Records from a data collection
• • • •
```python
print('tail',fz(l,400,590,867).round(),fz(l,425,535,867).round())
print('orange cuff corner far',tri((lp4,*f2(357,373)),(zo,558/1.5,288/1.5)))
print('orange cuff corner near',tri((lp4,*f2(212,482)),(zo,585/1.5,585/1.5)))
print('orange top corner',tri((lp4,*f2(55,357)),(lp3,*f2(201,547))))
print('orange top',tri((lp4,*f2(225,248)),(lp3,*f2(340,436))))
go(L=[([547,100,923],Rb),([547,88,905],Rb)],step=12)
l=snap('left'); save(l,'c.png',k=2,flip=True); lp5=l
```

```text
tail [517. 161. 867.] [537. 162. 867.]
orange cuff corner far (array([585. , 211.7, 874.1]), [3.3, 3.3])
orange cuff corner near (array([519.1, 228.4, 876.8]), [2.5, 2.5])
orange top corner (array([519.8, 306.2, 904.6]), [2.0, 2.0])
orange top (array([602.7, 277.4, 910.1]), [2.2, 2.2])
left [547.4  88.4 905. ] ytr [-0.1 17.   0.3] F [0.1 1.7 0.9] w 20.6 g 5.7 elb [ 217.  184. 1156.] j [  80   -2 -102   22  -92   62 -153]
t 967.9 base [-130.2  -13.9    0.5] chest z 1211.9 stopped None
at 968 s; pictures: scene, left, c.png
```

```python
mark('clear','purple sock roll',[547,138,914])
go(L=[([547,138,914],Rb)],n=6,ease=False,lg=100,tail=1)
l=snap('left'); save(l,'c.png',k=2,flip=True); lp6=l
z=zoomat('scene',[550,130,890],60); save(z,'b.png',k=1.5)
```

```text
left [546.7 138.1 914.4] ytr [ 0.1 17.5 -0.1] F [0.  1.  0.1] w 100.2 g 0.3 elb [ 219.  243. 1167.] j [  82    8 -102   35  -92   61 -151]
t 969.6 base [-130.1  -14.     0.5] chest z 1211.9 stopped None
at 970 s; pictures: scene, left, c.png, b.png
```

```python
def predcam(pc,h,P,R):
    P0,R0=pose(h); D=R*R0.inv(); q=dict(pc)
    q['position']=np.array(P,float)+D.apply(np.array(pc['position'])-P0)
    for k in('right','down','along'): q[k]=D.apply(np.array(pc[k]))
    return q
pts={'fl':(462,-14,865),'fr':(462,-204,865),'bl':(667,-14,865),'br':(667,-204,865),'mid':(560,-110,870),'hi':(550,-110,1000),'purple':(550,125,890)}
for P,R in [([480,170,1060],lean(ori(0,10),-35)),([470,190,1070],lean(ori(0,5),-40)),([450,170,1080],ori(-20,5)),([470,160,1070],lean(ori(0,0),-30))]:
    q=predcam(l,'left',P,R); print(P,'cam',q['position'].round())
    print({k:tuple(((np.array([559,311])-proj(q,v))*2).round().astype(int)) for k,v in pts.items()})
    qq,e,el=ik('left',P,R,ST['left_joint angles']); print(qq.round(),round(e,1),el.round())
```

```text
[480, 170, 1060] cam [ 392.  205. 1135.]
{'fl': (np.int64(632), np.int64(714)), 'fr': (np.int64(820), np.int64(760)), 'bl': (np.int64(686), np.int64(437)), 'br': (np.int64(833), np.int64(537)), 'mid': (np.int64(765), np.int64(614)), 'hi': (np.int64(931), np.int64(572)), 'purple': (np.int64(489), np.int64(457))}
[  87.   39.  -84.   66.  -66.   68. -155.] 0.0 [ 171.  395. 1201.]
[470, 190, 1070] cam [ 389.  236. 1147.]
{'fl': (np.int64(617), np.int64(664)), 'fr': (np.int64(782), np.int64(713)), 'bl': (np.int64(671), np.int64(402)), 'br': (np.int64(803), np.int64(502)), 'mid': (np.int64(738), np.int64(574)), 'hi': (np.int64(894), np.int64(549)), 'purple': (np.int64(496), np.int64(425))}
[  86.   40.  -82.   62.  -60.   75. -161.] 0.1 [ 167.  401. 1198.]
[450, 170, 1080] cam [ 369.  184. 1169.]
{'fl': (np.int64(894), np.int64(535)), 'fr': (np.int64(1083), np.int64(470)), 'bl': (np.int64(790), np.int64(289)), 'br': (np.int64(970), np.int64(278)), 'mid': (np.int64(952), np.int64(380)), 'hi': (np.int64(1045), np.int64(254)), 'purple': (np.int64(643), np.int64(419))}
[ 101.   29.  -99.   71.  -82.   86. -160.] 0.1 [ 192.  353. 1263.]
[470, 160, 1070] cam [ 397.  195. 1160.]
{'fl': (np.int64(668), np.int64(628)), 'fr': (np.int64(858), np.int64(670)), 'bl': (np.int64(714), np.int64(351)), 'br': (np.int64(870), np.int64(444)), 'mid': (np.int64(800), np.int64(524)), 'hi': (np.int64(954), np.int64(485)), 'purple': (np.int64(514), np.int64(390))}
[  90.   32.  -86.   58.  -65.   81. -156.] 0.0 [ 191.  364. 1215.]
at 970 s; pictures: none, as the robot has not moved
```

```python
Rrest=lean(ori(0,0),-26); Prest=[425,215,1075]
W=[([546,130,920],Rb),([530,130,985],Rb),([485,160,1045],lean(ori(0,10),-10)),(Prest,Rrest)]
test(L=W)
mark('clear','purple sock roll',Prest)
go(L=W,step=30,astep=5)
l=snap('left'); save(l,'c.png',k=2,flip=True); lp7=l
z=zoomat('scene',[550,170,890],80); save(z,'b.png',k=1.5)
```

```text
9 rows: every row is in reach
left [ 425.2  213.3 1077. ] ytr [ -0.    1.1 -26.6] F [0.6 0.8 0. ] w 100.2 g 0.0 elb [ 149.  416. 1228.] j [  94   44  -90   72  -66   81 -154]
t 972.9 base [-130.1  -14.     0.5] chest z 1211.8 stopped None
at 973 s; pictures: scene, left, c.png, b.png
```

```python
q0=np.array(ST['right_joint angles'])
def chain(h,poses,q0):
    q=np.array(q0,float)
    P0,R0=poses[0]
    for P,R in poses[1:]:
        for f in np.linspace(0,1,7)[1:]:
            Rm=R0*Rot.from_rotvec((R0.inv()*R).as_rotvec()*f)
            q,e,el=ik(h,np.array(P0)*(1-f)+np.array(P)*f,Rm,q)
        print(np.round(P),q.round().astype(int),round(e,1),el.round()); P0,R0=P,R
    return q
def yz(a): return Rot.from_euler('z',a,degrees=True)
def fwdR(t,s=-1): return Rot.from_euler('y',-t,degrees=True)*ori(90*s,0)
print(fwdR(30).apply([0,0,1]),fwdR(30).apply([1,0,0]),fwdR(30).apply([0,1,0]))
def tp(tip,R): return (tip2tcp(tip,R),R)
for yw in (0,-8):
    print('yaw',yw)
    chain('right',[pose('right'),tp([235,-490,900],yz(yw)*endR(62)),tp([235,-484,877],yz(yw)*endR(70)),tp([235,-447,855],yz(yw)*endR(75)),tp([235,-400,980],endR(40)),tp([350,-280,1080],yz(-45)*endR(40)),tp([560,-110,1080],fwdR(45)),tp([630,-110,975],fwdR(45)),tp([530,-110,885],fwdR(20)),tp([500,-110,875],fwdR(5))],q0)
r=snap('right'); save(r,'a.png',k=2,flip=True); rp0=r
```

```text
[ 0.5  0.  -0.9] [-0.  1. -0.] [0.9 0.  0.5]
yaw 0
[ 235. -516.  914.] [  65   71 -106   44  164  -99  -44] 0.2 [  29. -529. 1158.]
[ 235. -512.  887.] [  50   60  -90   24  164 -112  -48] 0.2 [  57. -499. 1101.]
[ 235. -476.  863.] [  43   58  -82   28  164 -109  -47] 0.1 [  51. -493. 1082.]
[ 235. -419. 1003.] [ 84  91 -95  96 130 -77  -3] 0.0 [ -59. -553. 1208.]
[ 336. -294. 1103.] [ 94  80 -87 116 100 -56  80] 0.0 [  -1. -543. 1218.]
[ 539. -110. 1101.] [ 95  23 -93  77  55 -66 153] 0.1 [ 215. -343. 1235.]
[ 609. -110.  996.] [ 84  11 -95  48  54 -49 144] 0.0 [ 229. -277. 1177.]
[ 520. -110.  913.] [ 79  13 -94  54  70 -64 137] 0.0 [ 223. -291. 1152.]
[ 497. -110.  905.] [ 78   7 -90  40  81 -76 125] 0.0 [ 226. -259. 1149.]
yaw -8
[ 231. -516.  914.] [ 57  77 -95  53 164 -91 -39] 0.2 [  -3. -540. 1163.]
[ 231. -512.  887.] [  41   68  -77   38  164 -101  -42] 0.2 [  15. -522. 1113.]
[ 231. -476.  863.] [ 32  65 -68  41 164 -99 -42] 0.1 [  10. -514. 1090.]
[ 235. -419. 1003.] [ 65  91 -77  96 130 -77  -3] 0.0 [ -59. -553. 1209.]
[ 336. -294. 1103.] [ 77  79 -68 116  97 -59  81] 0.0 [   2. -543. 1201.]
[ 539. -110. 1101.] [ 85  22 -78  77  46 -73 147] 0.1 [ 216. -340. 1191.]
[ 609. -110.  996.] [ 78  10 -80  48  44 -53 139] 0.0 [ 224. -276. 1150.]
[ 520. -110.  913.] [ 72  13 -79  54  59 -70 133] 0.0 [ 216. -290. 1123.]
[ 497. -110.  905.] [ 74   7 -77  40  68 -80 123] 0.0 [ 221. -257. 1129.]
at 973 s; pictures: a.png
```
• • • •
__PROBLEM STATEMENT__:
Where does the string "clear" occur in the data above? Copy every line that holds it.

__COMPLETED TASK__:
mark('clear','purple sock roll',[547,138,914])
mark('clear','purple sock roll',Prest)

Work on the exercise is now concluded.